LINCOLNTON––A local homeless man froze to death in subfreezing nighttime temperatures early this week.
That’s the sad word from executive director Mitzi Williams of Christian Ministry of Lincoln County. She added that the man was among the ministry’s clients. Ironically, he was known as “Lucky.” But it seems whatever luck he had finally ran out.
“He was a nice man,” said Williams. “He was an alcoholic. It’s a sad situation when our federal government spends millions on mental illness, and someone still dies from freezing in the woods.”
According to the National Coalition for the Homeless, some 700 people freeze to death on an annual basis in this country. It can happen in less than an hour. About half a percent of the nation’s population is without a home. Some 2,000 Americans die each year from weather-related causes. It’s a problem especially bad amongst homeless military veterans, who are actually in greater danger from homelessness than they were in overseas combat operations.
Homeless shelters across America open their doors to save such people. In Lincolnton, there is the Hesed House of Hope at 100 Ann Gaither Court. It provides beds, meals, showers and more. Last year, it served some 88 people: 41 women, 38 men and nine children. Such entities as Christian Ministries and Hesed House abound around the world; some rooted in religion, some agencies of the modern secular state.
But of course, many homeless people are often too proud, too stubborn and/or too chemically dependent or mentally ill to darken the doors of such establishments, and they prefer to go their own way, seeking shelter in abandoned buildings, in the woods, beneath bridges and elsewhere.
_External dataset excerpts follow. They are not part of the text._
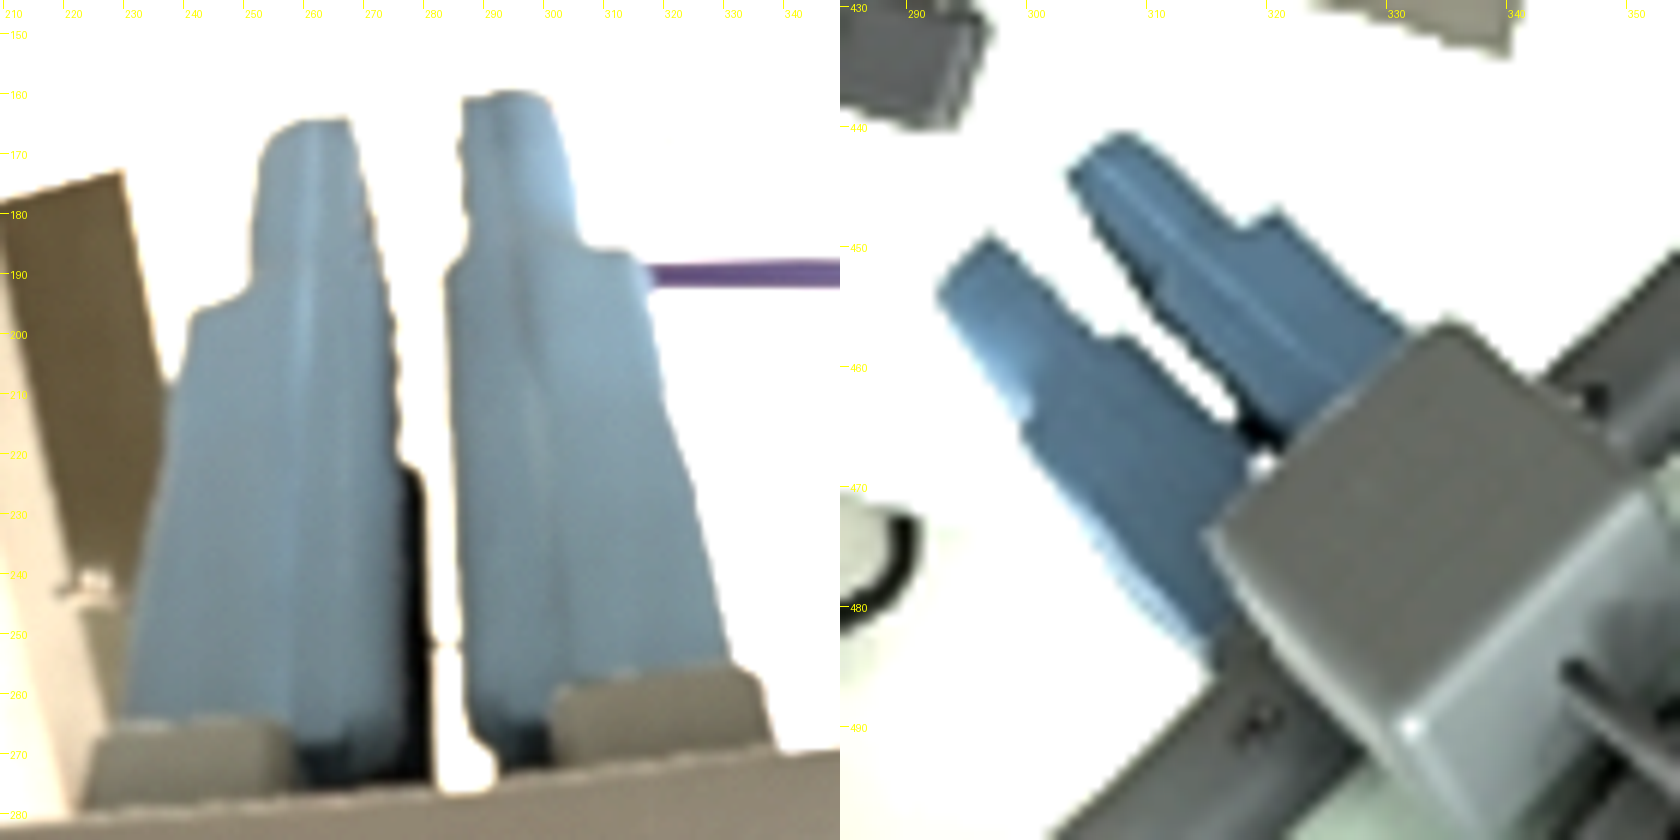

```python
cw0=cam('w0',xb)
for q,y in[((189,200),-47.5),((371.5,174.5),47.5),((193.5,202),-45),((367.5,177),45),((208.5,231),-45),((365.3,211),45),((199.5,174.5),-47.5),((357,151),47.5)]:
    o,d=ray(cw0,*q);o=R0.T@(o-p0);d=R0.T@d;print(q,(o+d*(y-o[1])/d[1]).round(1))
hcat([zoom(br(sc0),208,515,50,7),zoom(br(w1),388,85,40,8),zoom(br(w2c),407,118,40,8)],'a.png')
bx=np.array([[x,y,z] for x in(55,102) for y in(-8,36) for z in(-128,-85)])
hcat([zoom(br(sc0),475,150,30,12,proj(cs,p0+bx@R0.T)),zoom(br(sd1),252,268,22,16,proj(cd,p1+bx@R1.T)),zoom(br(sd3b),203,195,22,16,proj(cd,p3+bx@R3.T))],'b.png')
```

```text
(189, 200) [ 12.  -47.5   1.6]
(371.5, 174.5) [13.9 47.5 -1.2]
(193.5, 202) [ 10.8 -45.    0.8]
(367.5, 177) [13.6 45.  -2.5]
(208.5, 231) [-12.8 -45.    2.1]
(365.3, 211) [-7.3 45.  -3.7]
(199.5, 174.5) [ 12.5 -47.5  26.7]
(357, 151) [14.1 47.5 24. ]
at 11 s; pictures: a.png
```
And some people without shelter actually have jobs, but they don’t make enough to afford rent. It’s a problem that defies easy solutions. At the end of the day, you can’t force people to accept help, even when they desperately need it, if they refuse it and simply will not be helped.
The answer? Probably there isn’t one. Christ Himself told us: “The poor you will always have with you,” as St. Matthew records in his Gospel. Thus the problem is intractable and maybe even insoluble––a perennial test of a society’s ethical mettle. And perhaps the most that may be done is to just continually serve such people as best one can, regardless, as Moses instructs in the 15th chapter of Deuteronomy:
“If there be among you a poor man of one of thy brethren within any of thy gates in thy land which the Lord thy God giveth thee, thou shalt not harden thine heart, nor shut thine hand from thy poor brother. But thou shalt open thine hand wide unto him and shalt surely lend him sufficient for his need in that which he wanteth. Beware that there be not a thought in thy wicked heart…and thou givest him nought, and he cry unto the Lord against thee, and it be sin unto thee. Thou shalt surely give unto him, and thine heart shall not be grieved when thou givest, because for this the Lord thy God shall bless thee in all thy works and in all unto which thou puttest thine hand, for the poor shall never cease out of the land. Therefore I command thee, saying, ‘Thou shalt open thine hand wide unto thy brother, to thy poor and to thy needy in thy land.’”
In performing His miracles and serving the poor, Jesus passed no judgements. Being the ultimate Judge, He could have, of course. But He did not. Unlike the Pharisees who opposed Him, He was never supercilious or officious, and He never demanded proof of employment, identity or sobriety. He simply did what was needed, from feeding the poor and healing the sick to cleansing lepers and casting out demons. And He commanded––not asked, but commanded––that we go and do likewise.
We cannot do less, not even if said problems remain with us until He comes again.